The changeling bowed, and together with a comrade, dragged the Prince of Equestria away.

“Brass, Brass, Brass,” Chrysalis repeated the name in a sing-song of mockery. She licked her lips; too, remembering what was pre-destined to be their last night together. He was a poor lover compared to Shining Armor; no matter what she did to him, no matter how she pleased him, no matter what pain she caused, he was indigestible. Even in that one instant of release, where every stallion’s barriers fell, and where Shining’s emotions presented her a banquet of lust and possessiveness and pure unbridled love and hope, Bass’s emotions were like oil and sand and ice. Grit and poison and freezing cold.

Still, she resolved to remember the night fondly when he was dead and Equestria reduced to fodder for the swarms. When he was gone, she really would be Queen, and for the first time in her life, alone in that lofty station. It was almost… sad… to think of it.

“What are you going to do now, Brass?” she wondered. Turning around, she motioned to a pony in the shadows behind her. “Come along, my little pony. A bridesmaid should attend to the bride-to-be. I will introduce you to your two new friends.”

“Yes, my Queen.”

Lyra Heartstrings followed, her eyes subsumed by dull green.

- - -

“Lady Olive Branch is dead, my Lord.”

“She is?” Alpha Brass asked, spearing a slice of red potato with his fork and briefly submerging it in a thick cremini mushroom sauce. “I see. Thank you.”

Despite the news delivered by the head nurse, the musicians did not even pause in their rendition of Valse des Fleursat. Nor did the Marquis of the Equestrian Frontier, a Duke in all but name, pause in his late lunch. Taking a bite of the potato gratin and washing it down with a tipple of white wine, he dabbed at his mouth with a napkin and took a small note on a scroll unfurled across a quarter of the length of the long wooden dinner table.

“Sir?” The nurse insisted. “I know this news must be… unsettling, but wouldn’t you like to see…?”

“I have seen enough dead bodies to know what they are like,” Alpha Brass reminded her in a conversational tone. “More than you ever will, I dare say.” The nurse shrank a little at the reproach, fiddling with her white scrubs and feeling out of place among the other servants in the room.

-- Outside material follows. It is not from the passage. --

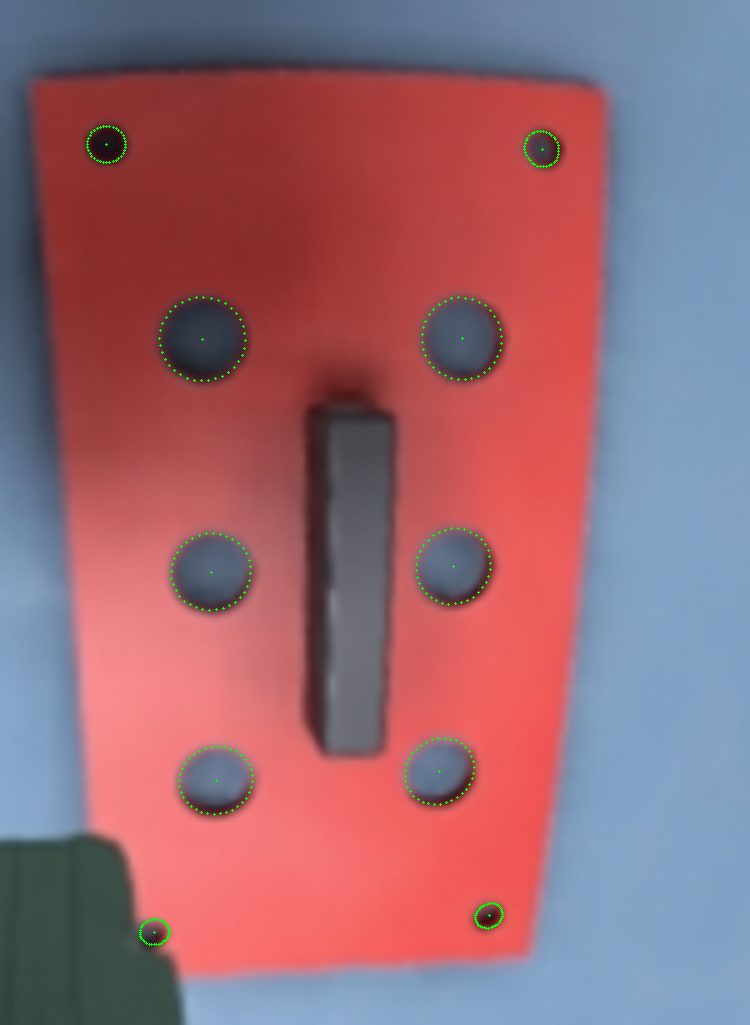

Not a one seemed disturbed by the news either.

“Follow my orders,” he told her, savoring the music. “You know what to do, don’t you?”

“Yes, we - we are to let your guards cremate the body,” she said, and backed away towards the door. “I merely thought you should know.”

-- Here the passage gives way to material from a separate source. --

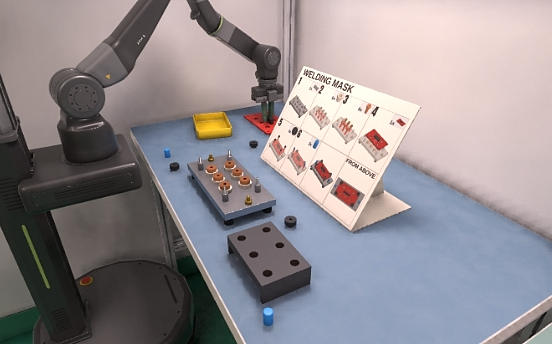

“Thank you again. You and the other staff have done a wonderful job.” Brass spared her a charming smile, and the nurse nodded eagerly.

“It was an honor, sir!” she replied, trying to remember to be somber as she exited, gently closing the door behind her. “Enjoy your meal.”

“I will,” Brass replied, more for his own sake than hers. He looked out over the gardens and the musicians and speared another cut potato.

- -

Elsewhere, three hard eyed mares in armor struggled with a panicked and supposedly sickly - supposedly deceased - Olive Branch. She kicked and struggled and hissed as they dragged her off, shedding her disguise in panic, screaming as they stuffed her into a metal incinerator. The changeling tried turning into other shapes, other ponies, using other voices, but the Amazonian guards may as well have been deaf for all that they heeded her pleas.

One of them slammed the furnace breech shut, locked the handle, and nodded to another by a switch.

- -

Alpha Brass watched the small coil of black smoke rise from a distant chimney in his garden.

“The music,” he whispered to himself. “It really is quite lovely.”

Yes, it was lovely, even though he had lost his new harpist, the young Miss Heartstrings. It was a terrible shame, but in the long run, the loss was a necessary one. A dagger was of little use without a handle to hold it with. Alpha Brass nibbled on another slice of gratin and smiled. In one garden courtyard, two mares flew silken kites, like streaks of gold and red against green and gray and a false dome of blue. Their laughter reached his ears as he ate, mixing with the melody of the music to create a pleasant ambiance.

Well beneath them and out of sight, other so called ‘ponies’ soon joined the first in the fire.